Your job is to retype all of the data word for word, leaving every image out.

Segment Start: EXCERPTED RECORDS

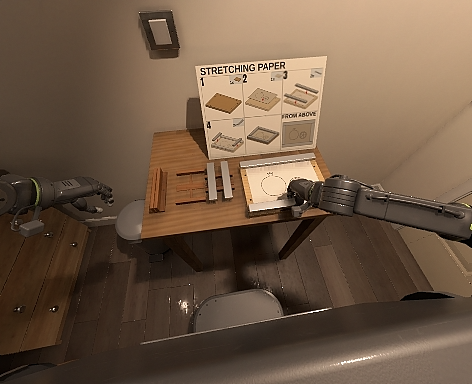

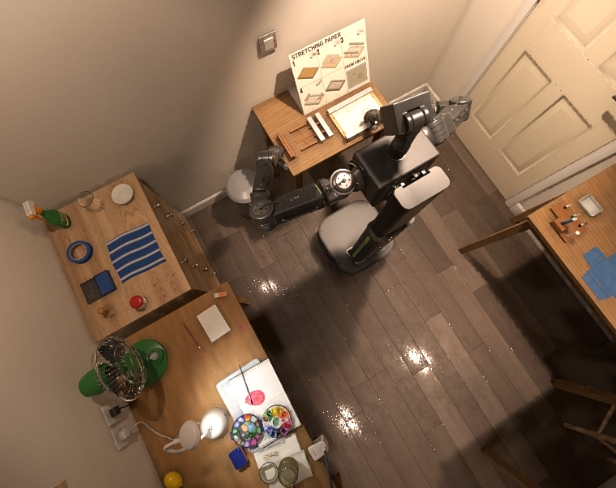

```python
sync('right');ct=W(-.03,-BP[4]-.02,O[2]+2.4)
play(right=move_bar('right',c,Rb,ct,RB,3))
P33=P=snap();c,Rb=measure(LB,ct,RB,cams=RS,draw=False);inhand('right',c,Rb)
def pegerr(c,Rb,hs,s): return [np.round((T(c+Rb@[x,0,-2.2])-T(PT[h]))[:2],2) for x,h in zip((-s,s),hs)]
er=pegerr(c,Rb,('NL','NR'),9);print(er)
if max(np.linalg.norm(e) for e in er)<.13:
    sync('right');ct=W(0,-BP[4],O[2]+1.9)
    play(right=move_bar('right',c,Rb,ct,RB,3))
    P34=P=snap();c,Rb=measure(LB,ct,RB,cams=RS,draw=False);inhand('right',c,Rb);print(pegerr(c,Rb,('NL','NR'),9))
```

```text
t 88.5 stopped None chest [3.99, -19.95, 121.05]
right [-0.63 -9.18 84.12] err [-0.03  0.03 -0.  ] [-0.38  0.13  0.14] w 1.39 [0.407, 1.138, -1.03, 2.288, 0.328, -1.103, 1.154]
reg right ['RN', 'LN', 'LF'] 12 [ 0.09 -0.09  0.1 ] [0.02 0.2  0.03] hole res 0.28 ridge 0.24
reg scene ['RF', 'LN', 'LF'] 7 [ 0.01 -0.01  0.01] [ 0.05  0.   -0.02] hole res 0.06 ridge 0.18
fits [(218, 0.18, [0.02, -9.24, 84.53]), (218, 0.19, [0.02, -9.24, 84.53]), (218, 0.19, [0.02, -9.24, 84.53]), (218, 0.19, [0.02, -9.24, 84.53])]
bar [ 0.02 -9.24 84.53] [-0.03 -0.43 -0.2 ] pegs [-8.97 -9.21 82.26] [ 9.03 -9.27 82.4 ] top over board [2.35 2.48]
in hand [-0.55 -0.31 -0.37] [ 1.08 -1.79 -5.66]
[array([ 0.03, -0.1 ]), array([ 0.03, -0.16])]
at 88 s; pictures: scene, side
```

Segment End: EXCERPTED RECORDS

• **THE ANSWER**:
```python
sync('right');ct=W(-.03,-BP[4]-.02,O[2]+2.4)
play(right=move_bar('right',c,Rb,ct,RB,3))
P33=P=snap();c,Rb=measure(LB,ct,RB,cams=RS,draw=False);inhand('right',c,Rb)
def pegerr(c,Rb,hs,s): return [np.round((T(c+Rb@[x,0,-2.2])-T(PT[h]))[:2],2) for x,h in zip((-s,s),hs)]
er=pegerr(c,Rb,('NL','NR'),9);print(er)
if max(np.linalg.norm(e) for e in er)<.13:
    sync('right');ct=W(0,-BP[4],O[2]+1.9)
    play(right=move_bar('right',c,Rb,ct,RB,3))
    P34=P=snap();c,Rb=measure(LB,ct,RB,cams=RS,draw=False);inhand('right',c,Rb);print(pegerr(c,Rb,('NL','NR'),9))
```

```text
t 88.5 stopped None chest [3.99, -19.95, 121.05]
right [-0.63 -9.18 84.12] err [-0.03  0.03 -0.  ] [-0.38  0.13  0.14] w 1.39 [0.407, 1.138, -1.03, 2.288, 0.328, -1.103, 1.154]
reg right ['RN', 'LN', 'LF'] 12 [ 0.09 -0.09  0.1 ] [0.02 0.2  0.03] hole res 0.28 ridge 0.24
reg scene ['RF', 'LN', 'LF'] 7 [ 0.01 -0.01  0.01] [ 0.05  0.   -0.02] hole res 0.06 ridge 0.18
fits [(218, 0.18, [0.02, -9.24, 84.53]), (218, 0.19, [0.02, -9.24, 84.53]), (218, 0.19, [0.02, -9.24, 84.53]), (218, 0.19, [0.02, -9.24, 84.53])]
bar [ 0.02 -9.24 84.53] [-0.03 -0.43 -0.2 ] pegs [-8.97 -9.21 82.26] [ 9.03 -9.27 82.4 ] top over board [2.35 2.48]
in hand [-0.55 -0.31 -0.37] [ 1.08 -1.79 -5.66]
[array([ 0.03, -0.1 ]), array([ 0.03, -0.16])]
at 88 s; pictures: scene, side
```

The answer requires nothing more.